You are Ryu (a nameable character, but we’ll use his default name for clarity), one of the last surviving members of the fabled Dragon Clan; humans who can shapeshift into powerful dragons. One day, you wake up to find that your home is being destroyed, your town is sacked, and your sister is kidnapped by the Dark Dragons, an empire who wants to collect special “keys” that are supposed to revive the mad goddess Tyr. According to legend, whoever revives Tyr is granted a wish, so Ryu sets off to find all the keys and put a stop to the Dark Dragons’ evil plans.

Breath of Fire is a typical RPG: You walk around, fight monsters, talk to townspeople, collect key items, upgrade equipment, buy items, and eventually come across other characters who will follow you in your journey. You can also come across Dragon Shrines in towns whose statues serve as save points. The two things that make this adventure interesting is that the battle mode is an isometric point of view, something that was seldom done in the early 90s. And secondly, Ryu will come across special shrines that will grant him dragon powers that will crush the opposition, but you’ll need to do some “training” (actually fight the temple spirit on your own).

During your quest, you can rearrange items and party members on the menu, and can even gain insight on what an item does. If you get too many items you can always store them in item shops for later use. Ryu will encounter unique characters that will serve some purpose in battle, from the winged princess Nina to the wall-smashing Ox to the shape-shifting thief Karn whose transformations serve very well in battle, each with their own magic abilities and stats.

In battle mode you can attack, use magic or items, run, change order, or auto-battle, which will continue the battle for you. Breath of Fire is actually one of the easier RPGs to play through (I didn’t have to do half as much grinding as other games), but it doesn’t exactly hold your hand, either; Backtracking is almost mandatory to get important items later in the game once you get new allies, and even with a guide the experience gets a little tedious but rewarding in the end.

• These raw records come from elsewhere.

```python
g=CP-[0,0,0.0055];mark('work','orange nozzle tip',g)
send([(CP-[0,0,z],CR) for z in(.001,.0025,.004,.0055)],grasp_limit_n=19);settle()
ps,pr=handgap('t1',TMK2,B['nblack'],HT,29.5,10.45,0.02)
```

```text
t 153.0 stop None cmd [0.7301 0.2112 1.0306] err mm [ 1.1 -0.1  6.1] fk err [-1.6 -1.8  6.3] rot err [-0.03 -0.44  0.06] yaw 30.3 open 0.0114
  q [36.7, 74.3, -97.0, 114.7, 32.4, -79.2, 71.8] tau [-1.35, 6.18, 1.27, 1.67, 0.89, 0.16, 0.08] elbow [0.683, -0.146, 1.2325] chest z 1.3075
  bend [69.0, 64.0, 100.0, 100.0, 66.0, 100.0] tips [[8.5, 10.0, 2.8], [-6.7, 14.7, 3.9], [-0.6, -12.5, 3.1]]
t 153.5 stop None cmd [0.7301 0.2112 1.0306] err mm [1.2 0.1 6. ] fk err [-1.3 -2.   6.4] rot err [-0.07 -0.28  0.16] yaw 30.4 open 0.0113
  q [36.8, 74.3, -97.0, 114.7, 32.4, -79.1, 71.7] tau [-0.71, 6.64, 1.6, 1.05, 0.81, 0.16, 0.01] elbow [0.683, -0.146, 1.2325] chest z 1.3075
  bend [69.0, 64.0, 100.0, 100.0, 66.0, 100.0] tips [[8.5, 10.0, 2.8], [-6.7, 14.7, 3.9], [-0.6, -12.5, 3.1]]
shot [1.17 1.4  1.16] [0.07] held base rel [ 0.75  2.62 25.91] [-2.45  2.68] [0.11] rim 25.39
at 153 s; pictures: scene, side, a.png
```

Since Squaresoft did the translation work, the methodology is all a bit too familiar for Final Fantasy fans: stiff and a little stunted, making you feel like the translation should’ve been more accurate and less robotic. In essence, some of the dialogue doesn’t exactly make sense. What’s even more interesting is the history behind the changes made: Most stuff is abbreviated, most of the characters names have been changed, and I presume that the more mature details have been edited for a Western release (for instance I read that Karn’s Japanese appearance looked like a pale Blackface, edited to look more like Lupin III if he was an Arabian kid). Another thing is that moving around is slow and deliberate. So you’d better have good patience as there is no run button, but that shouldn’t trouble RPG fans too much.

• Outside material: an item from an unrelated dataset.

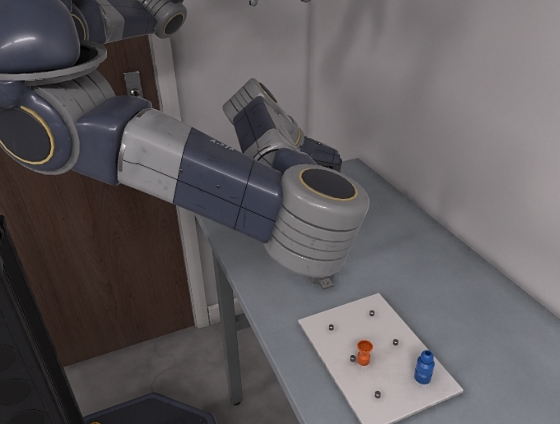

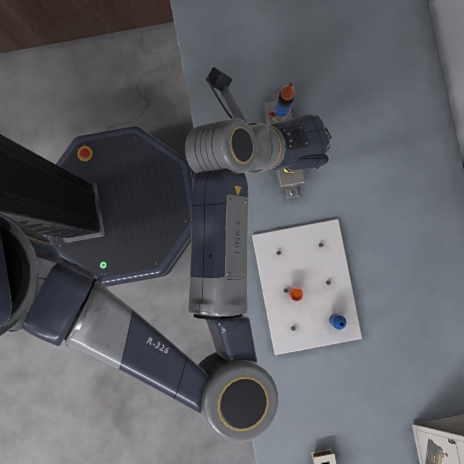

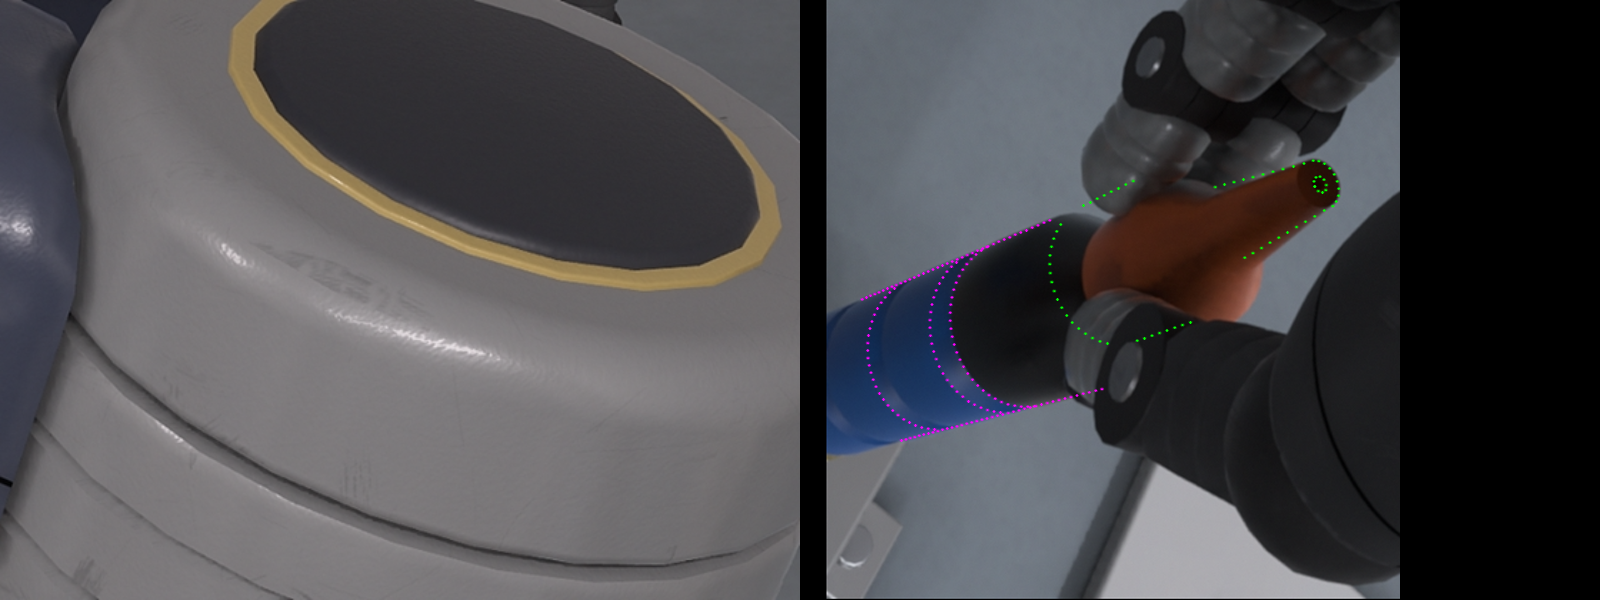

The first part of the game finds you in a lush world ready for adventure, and the best part is the isometric battles set exactly where you encounter the enemy, from beaches to grassy fields to surreal dungeons that almost feel like you’re literally walking on air. In addition, the Mode-7 graphics add an awesome touch to it. The characters look like your run-of-the-mill archetypes at first glance (mostly humanoid animals), but they add a breath of fresh air after dealing with Final Fantasy worlds or smacking Dragon Quest slimes for so long.

Even though the sprites are limited, I enjoyed the main characters’ walking movements. The NPCs, however, are limited to fewer movements, but you can’t help but feel Capcom’s influence; some of the townspeople look suspiciously like Dr. Wily from Mega Man, and Chun-Li from Street Fighter makes a cameo if you know where to find her! The best dragon transformations get mini cutscenes, and they take up where the main party should be! They’re that huge!


The soundtrack is composed by a team consisting of Yasuaki Fujita, Mari Yamaguchi, Minae Fuji, eventual Kingdom Hearts and Mario & Luigi composer Yoko Shimomura, and Tatsuya Nishimura. Mr. Fujita worked on most of the compositions, each having some epic flair that adds energy to the adventure, and Capcom’s soundfont backs it up splendidly! Ms. Shimomura only wrote one piece, Prima’s town theme, but it stands out as if her Kingdom Hearts side was coming out. The overworld themes are stronger, more pressing, and more epic than the last, and the sad moments almost make you want to cry.


Though the game requires patience and definitely a guide, Breath of Fire stands out from its contemporaries thanks to its strong soundtrack, isometric battles, and unique presentation. This game would be a start to a great SNES – and later PlayStation – series that should have at least one playthough with every SNES RPG fan … if you can tolerate Squaresoft’s rendition of the translation.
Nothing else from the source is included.